* EU spent 573 bln euros in 2011 on fossil fuel imports
* Energy savings law would create jobs, save on imports
* Commission tackling ETS auctioning rescheduling
* Deeper structural ETS change would require more time
By Barbara Lewis
LUXEMBOURG, June 11 (Reuters) - The European Union has made progress toward a deal to reduce energy use by improving efficiency, Denmark’s Energy Minister Martin Lidegaard said on Monday, as the debate enters what should be its final stage.
He added any agreement is not likely to include language on setting aside carbon permits to prop up the EU’s Emissions Trading Scheme (ETS).
The Danish EU presidency, with backing from the European Commission, has made energy saving a priority for its six months in EU office, which expires at the end of June. The last stage of debate to hammer out a text begins on Wednesday.
“We have made some progress on the Energy Efficiency Directive. I am a little more optimistic. We have made serious progress, but we are still not there,” Lidegaard told reporters.
“My mandate on the Energy Efficiency Directive (EED) does not include the ETS. Member states feel it should not be there. I don’t consider it realistic to put it there.”
The EU previously set a target of a 20 percent cut in energy use by 2020 through measures such as renovating buildings and improving technology. Without a new law, the 27-member bloc is likely to achieve only around 10 percent.
Even with the proposed law, the bloc might only achieve 15 percent because so many member states have raised objections that have watered down the Commission’s original text.
Advocates of the proposed legislation say it is the most obvious way to cut emissions, improve energy security, create jobs in building renovation and save debt-ridden member states billions of euros on imports of fossil fuel.
Opponents say there is no money available for upfront spending and that proposals to improve insulation in public buildings, for instance, are impractical.
The already complicated argument, dominated by mathematical formulae and haggling over percentage points, has also been tangled in debate on how to prop up the ETS after prices for carbon permits sunk to record lows that provide little or no incentive for low-carbon investments.
The theory, which some dispute, is that improved energy savings would add to an already huge surplus of carbon permits, which has resulted from the recession in the euro zone.
After a vote from the European Parliament earlier this year called for some carbon permits to be set aside, the European Commission announced it was reassessing the ETS auctioning timetable to try to tackle the huge surplus of permits generated by economic slowdown.
Climate Commissioner Connie Hedegaard reiterated on Monday that she hoped the results of a carbon market review would be made public before the Commission summer recess, which takes place around August, and that changing the auctioning timetable could be a swift process in EU terms.
No one raised objections at Monday’s Luxembourg meeting when she mentioned the change, referred to as backloading, she said.
A more structural reassessment of the ETS law would be far more complex and would have to be tackled as “a second step”, she said.
Although permit prices at less than 7 euros are far too weak to drive low carbon investment, Hedegaard said, the ETS was still helping to tackle climate change by setting limits on how many tonnes big emitters can pollute.

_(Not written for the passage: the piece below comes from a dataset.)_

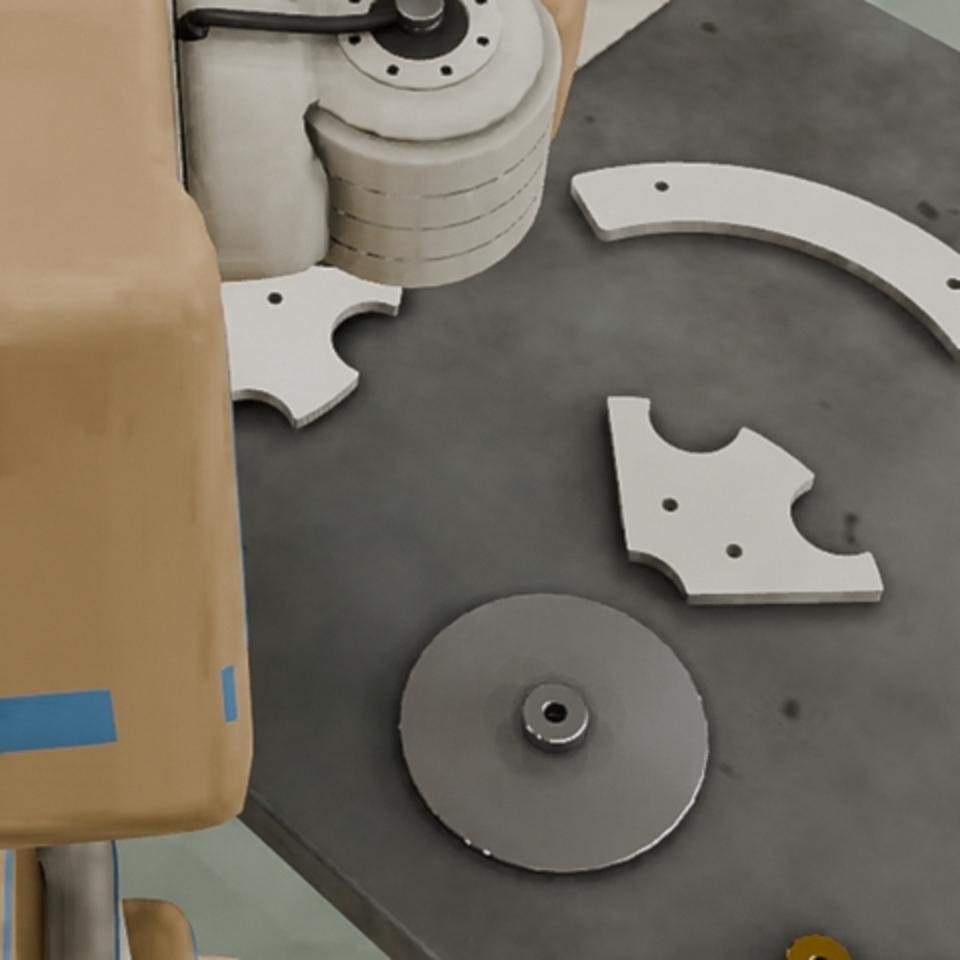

“We should not forget that the ETS is doing its job of reducing emissions,” she said.
Consensus is building on the need for the ETS to be robust, she added.
“Finance ministers have started to realise it’s in their interest to have a robust price if they want the revenues.”
She reiterated her support for the EED and quoted Commission figures that last year the EU spent a total of 573 billion euros ($716.9 billion) on imports of coal, oil and natural gas.
“All the governments of Europe say they want growth and they want something that can create jobs in the short term. No matter how hard they think about it, it will be very difficult to think of better ideas (than the Energy Savings Directive),” she said.